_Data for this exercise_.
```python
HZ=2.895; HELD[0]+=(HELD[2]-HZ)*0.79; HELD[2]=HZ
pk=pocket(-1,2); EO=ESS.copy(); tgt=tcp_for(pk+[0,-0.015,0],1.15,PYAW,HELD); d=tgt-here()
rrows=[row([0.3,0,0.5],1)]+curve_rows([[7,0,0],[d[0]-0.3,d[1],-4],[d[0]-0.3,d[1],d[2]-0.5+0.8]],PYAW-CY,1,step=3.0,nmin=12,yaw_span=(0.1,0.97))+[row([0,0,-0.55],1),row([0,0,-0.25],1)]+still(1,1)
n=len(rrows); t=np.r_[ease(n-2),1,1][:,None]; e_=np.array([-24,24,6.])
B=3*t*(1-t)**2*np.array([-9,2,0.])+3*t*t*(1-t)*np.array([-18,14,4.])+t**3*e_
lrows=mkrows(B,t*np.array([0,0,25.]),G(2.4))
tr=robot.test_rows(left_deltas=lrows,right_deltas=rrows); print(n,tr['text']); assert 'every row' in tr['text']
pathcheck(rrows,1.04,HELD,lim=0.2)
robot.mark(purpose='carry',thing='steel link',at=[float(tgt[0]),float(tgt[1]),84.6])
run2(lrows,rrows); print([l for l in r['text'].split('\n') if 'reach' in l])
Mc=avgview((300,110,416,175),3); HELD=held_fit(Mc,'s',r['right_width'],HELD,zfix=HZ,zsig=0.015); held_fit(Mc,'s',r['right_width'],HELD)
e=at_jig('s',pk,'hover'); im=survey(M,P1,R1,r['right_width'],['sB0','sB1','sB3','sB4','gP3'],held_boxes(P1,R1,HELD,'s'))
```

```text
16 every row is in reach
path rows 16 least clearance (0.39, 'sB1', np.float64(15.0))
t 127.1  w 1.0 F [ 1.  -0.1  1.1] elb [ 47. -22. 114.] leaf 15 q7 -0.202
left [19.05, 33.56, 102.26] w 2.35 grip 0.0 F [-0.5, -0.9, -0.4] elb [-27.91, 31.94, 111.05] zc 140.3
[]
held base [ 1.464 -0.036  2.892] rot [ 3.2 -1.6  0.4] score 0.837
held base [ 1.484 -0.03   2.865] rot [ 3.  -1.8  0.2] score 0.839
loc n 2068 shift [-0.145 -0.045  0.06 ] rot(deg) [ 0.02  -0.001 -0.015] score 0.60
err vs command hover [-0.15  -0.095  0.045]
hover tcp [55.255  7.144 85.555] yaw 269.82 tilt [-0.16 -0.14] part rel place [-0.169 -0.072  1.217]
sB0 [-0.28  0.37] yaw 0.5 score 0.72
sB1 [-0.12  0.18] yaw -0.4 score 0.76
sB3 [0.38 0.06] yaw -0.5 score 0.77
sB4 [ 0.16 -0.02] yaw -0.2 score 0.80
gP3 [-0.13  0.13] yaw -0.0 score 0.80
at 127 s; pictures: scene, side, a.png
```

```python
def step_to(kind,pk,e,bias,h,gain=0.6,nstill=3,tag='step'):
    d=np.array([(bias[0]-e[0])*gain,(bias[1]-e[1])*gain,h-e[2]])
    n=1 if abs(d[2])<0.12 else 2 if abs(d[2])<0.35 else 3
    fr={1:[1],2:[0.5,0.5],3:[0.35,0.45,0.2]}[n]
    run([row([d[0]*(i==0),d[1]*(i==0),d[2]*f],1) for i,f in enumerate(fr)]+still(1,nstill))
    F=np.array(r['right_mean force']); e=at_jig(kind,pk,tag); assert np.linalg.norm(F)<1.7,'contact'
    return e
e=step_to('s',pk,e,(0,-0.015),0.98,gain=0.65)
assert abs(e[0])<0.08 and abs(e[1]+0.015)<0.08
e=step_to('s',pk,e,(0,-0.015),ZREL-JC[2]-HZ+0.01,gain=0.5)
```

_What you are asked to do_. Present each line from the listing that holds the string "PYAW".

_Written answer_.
pk=pocket(-1,2); EO=ESS.copy(); tgt=tcp_for(pk+[0,-0.015,0],1.15,PYAW,HELD); d=tgt-here()
rrows=[row([0.3,0,0.5],1)]+curve_rows([[7,0,0],[d[0]-0.3,d[1],-4],[d[0]-0.3,d[1],d[2]-0.5+0.8]],PYAW-CY,1,step=3.0,nmin=12,yaw_span=(0.1,0.97))+[row([0,0,-0.55],1),row([0,0,-0.25],1)]+still(1,1)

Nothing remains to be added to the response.